September 182000
刈田ですわたくしたちの父たちです
小川双々子
稲を刈り取ったあとの田圃(たんぼ)、整然と切り株が並んでいる。散髪したての頭のように、さっぱりとして見える。農村で暮らした子供のころの私は、さあ、今年もここで野球ができるぞと勇み立った。勇み立って、たしかに盛んに野球をやったけれど、最初はなんだか足の裏が痛いような感じも覚えたものだ。刈田とはいえ、田圃が決して遊び場ではないことを知っていたからである。農家の生命源であることくらいは、農家の子なら誰にでもわかっていた。そんなわけで後年、掲句に接して、あっと思った。
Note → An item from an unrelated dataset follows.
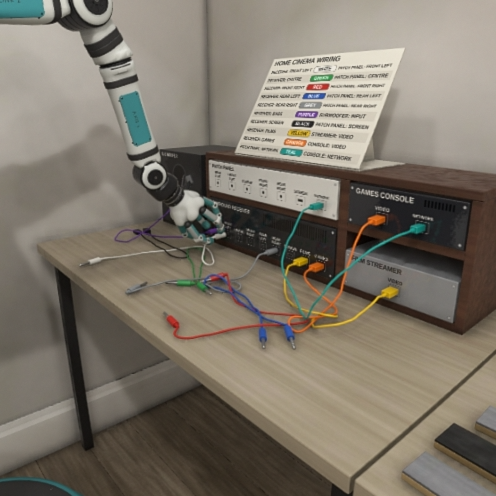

足の裏が痛かったのは「わたくしたちの父たち」を理不尽にも踏んづけていたからなのだ、親不孝だったのだと。田圃は農家の生命源というよりも、人間の生命そのものであったのだと。稲作という労苦の果ての形骸なのではなく、依然として刈田では「わたくしたちの父たち」の労苦が継続している場なのだと……。が、刈田で野球に興じていると、いつしか最初の痛みなど忘れてしまう。たとえ人の生命を踏んづけている認識があったとしても、同じことだったろう。「遊び」一般とは、そういうものだ。それはそれで、仕方がない。恐いのは、興じているうちに、掲句のような視点(考え)を理解できなくなることだと思う。「稔るほどに頭(こうべ)を垂るる稲穂かな」などと説教めかして言われないと、気がつかなくなることだろう。敬虔の念は、説教されて生まれてくるものではない。……と、しかし、これもまた私流の「説教」かしらん(苦笑)。作者はキリスト者。『異韻稿』(1997)所収。(清水哲男)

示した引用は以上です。